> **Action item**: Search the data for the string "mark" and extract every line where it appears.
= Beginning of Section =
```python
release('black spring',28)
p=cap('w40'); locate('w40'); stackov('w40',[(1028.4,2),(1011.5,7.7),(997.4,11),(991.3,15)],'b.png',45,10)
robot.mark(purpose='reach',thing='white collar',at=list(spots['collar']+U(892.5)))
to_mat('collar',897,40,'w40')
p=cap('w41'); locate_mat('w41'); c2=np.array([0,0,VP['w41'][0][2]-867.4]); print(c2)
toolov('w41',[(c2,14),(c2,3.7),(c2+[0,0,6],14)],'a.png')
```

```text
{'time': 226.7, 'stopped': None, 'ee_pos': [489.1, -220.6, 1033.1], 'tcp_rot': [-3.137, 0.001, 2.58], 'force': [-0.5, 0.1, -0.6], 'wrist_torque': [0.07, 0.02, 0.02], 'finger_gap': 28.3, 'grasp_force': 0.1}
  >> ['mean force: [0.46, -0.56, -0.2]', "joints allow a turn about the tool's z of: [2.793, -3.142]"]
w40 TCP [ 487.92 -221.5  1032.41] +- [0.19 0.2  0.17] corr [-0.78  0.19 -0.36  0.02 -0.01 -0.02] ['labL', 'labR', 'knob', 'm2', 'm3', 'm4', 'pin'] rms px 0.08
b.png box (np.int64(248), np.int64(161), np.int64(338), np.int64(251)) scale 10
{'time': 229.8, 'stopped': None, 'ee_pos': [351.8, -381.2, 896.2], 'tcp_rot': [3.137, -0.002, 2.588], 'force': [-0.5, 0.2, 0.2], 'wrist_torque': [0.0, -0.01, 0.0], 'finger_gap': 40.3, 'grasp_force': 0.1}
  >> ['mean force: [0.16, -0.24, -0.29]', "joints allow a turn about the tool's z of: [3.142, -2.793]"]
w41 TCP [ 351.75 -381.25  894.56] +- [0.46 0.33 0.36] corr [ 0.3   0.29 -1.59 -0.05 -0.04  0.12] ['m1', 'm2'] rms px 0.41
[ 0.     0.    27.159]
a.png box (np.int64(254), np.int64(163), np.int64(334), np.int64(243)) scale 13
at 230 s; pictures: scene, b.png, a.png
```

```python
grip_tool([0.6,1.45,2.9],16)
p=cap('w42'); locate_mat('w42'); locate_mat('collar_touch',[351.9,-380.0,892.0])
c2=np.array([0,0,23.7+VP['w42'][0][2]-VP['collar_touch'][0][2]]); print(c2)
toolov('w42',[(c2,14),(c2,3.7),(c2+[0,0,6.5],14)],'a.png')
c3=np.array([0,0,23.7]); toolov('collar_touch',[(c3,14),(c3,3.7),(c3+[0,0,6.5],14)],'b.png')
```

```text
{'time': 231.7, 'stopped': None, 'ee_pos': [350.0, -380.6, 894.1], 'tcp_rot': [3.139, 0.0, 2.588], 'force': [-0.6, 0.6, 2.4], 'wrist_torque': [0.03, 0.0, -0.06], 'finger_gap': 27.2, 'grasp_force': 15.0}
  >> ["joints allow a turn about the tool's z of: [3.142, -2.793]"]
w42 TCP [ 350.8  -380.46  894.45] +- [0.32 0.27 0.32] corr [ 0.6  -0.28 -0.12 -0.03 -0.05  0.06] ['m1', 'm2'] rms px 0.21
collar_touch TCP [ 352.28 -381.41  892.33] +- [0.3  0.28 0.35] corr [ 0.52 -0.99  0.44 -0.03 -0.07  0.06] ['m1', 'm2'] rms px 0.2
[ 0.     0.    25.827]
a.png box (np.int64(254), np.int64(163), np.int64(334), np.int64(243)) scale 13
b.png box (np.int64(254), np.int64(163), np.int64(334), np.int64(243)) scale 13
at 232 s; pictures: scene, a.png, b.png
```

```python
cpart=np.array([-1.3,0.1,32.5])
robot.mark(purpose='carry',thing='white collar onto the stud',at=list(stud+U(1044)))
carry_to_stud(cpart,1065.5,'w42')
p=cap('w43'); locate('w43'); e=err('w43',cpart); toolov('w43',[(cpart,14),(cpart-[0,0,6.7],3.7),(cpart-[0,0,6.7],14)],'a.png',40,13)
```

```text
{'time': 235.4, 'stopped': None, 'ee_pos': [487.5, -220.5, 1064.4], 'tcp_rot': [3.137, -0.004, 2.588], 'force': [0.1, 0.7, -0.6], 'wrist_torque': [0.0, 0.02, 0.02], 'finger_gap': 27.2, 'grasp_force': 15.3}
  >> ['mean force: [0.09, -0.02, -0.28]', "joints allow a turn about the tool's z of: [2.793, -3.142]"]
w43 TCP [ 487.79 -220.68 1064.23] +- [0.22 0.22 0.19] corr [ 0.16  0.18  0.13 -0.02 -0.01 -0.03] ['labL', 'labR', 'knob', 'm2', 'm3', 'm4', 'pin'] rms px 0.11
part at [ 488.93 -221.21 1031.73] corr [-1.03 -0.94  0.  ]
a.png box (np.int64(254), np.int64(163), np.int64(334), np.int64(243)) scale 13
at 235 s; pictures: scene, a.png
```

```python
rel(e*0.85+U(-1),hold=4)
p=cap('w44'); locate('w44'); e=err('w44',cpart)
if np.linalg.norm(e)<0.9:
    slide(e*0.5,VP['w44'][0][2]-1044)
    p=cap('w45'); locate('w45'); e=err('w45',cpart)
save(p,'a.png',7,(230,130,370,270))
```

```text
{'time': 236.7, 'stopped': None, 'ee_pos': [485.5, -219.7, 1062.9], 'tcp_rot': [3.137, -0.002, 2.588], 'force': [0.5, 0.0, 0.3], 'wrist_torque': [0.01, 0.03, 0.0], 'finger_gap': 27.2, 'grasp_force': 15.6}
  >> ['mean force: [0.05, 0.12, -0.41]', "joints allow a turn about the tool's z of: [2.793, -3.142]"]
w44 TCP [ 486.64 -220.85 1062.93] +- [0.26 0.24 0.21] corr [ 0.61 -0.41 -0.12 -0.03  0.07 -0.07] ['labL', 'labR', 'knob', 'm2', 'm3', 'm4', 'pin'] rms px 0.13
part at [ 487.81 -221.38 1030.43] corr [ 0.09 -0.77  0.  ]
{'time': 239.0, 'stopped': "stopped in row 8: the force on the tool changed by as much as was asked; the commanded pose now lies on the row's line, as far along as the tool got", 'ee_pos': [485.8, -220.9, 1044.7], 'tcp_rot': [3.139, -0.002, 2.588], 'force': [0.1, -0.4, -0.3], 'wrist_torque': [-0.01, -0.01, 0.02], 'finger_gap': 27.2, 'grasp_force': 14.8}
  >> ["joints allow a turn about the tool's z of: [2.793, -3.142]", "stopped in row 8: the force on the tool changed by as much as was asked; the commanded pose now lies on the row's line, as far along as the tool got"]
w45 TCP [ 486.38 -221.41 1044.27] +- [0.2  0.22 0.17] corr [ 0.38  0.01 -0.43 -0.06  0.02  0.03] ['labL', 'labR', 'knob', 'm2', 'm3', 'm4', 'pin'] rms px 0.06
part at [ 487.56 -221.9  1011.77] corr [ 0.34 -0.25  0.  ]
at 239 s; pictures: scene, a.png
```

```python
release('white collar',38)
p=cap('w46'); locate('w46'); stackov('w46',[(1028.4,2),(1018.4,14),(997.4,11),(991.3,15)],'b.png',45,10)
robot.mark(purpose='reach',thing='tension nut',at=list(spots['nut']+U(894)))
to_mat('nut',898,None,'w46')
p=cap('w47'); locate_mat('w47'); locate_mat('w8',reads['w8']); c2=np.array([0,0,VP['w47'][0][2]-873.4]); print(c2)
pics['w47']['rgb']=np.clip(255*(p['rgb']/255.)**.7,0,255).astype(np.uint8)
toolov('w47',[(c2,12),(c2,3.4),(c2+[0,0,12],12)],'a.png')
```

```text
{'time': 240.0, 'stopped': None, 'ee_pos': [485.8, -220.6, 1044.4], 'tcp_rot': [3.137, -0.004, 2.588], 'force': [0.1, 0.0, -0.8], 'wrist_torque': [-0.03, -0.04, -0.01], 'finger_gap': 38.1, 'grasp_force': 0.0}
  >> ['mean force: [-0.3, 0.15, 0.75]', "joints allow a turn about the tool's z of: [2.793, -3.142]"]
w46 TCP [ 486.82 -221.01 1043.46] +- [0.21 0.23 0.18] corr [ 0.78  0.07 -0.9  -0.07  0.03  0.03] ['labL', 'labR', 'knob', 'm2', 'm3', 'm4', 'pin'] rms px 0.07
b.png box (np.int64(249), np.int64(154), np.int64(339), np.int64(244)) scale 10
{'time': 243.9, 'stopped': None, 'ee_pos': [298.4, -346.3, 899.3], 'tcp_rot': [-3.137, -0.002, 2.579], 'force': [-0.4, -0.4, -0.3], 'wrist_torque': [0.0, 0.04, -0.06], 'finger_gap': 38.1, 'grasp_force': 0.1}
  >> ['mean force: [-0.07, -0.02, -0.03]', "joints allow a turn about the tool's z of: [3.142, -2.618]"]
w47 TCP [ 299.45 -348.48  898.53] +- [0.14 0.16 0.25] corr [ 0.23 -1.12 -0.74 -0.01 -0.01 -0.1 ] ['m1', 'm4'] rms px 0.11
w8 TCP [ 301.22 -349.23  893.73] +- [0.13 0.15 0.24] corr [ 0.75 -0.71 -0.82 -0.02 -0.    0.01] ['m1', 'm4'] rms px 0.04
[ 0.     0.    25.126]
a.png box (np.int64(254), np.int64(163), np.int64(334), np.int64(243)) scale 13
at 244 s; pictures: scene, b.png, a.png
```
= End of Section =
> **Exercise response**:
robot.mark(purpose='reach',thing='white collar',at=list(spots['collar']+U(892.5)))
robot.mark(purpose='carry',thing='white collar onto the stud',at=list(stud+U(1044)))
robot.mark(purpose='reach',thing='tension nut',at=list(spots['nut']+U(894)))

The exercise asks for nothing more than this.